Ni la muerte del Papa Francisco ni la indignación mundial por los abusos sexuales en la Iglesia parecen frenar las ambiciones del cardenal peruano Juan Luis Cipriani. A sus 81 años, sin derecho a voto en el próximo cónclave y con restricciones impuestas por el propio pontífice argentino antes de morir, Cipriani ha reaparecido en el Vaticano vestido como si nada hubiera pasado. Como si el escándalo no lo persiguiera. Como si no hubiera sido acusado de abusar de un adolescente hace más de cuatro décadas.
La escena, que ha estremecido a muchos dentro y fuera del clero, ocurrió esta semana: Cipriani fue captado por la prensa en la capilla ardiente del Papa Francisco y luego en la tumba papal, ataviado con sotana, solideo rojo y cruz pectoral, símbolos que Francisco explícitamente le prohibió portar desde 2019. Aquella sanción fue el castigo del Papa tras conocerse la denuncia de un hombre que hoy tiene 58 años y que asegura que el cardenal lo acarició y besó cuando tenía entre 16 y 17 años, en la década de 1980.
Francisco no solo lo destituyó, sino que le prohibió representar a la Iglesia, hacer declaraciones públicas y participar en el cónclave. Pero Cipriani parece dispuesto a ignorar ese mandato. No tiene voto, pero sí voz, y eso es lo que preocupa a las organizaciones de víctimas y al ala progresista de la Iglesia.
“Su sola presencia es una burla a la memoria del Papa y una amenaza para la credibilidad del próximo cónclave”, denunció la ONG Bishop Accountability, que documenta crímenes sexuales cometidos por sacerdotes. Desde Perú, la Red de Sobrevivientes fue aún más tajante: “Es una revictimización impune, una provocación obscena”.
El gesto de Cipriani, respaldado por sectores ultraconservadores del Opus Dei, revela las tensiones internas que atraviesan a la Iglesia en este momento histórico. Mientras algunos cardenales reclaman avanzar en la reforma profunda que impulsó Francisco, otros apuestan por una restauración del poder más tradicional, encarnada por figuras como Cipriani o Robert Sarah, ambos vinculados a posturas duras, autoritarias y misóginas.
El Vaticano guarda silencio. No ha emitido pronunciamiento oficial sobre la presencia de Cipriani en las reuniones preliminares al cónclave, donde se define el perfil del próximo pontífice. Pero la omisión duele más que las palabras. “La tolerancia cero fue solo un eslogan si no se aplica ni en la muerte del Papa que la promovió”, dijo el activista alemán Matthias Katsch.
Cipriani, por su parte, se defiende con una carta abierta. Dice que nunca abusó de nadie. Que no hubo proceso. Que es inocente. Pero nunca se sometió a una investigación canónica independiente. Nunca escuchó a su denunciante. Y hoy desafía públicamente las órdenes del propio Papa que lo sancionó.

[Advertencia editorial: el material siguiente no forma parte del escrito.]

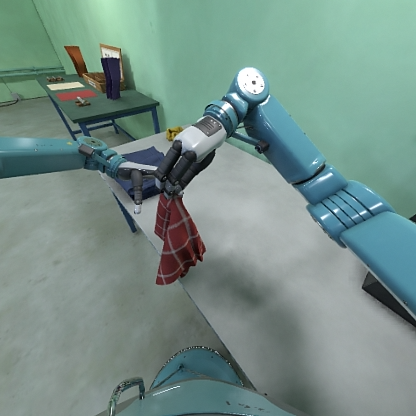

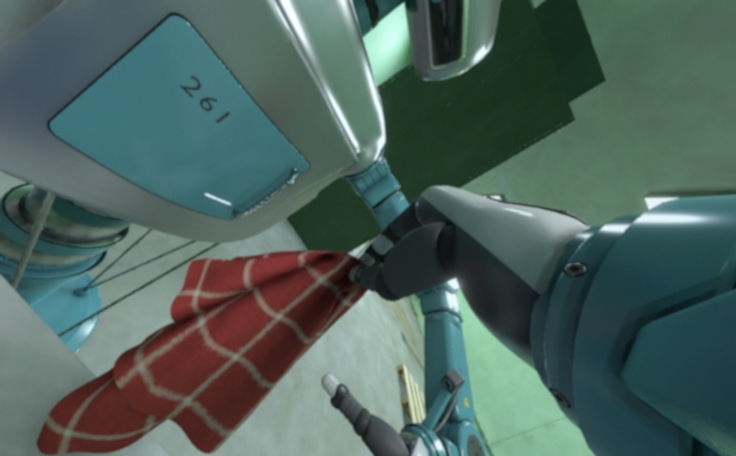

Este episodio recuerda el reciente caso del cardenal italiano Angelo Becciu, quien también fue despojado de sus privilegios por malversación y renunció a participar del cónclave por respeto a Francisco. Cipriani, en cambio, apuesta por el olvido, la impunidad y el poder. Está presente. Está activo. Y con ello, reabre una herida sangrante que el Vaticano aún no sabe cómo cerrar.
Mientras la Iglesia se prepara para elegir un nuevo pontífice el 7 de mayo, los fantasmas del pasado vuelven a caminar por los pasillos del Vaticano. Y uno de ellos, con sotana roja, ya dejó claro que no piensa quedarse en silencio.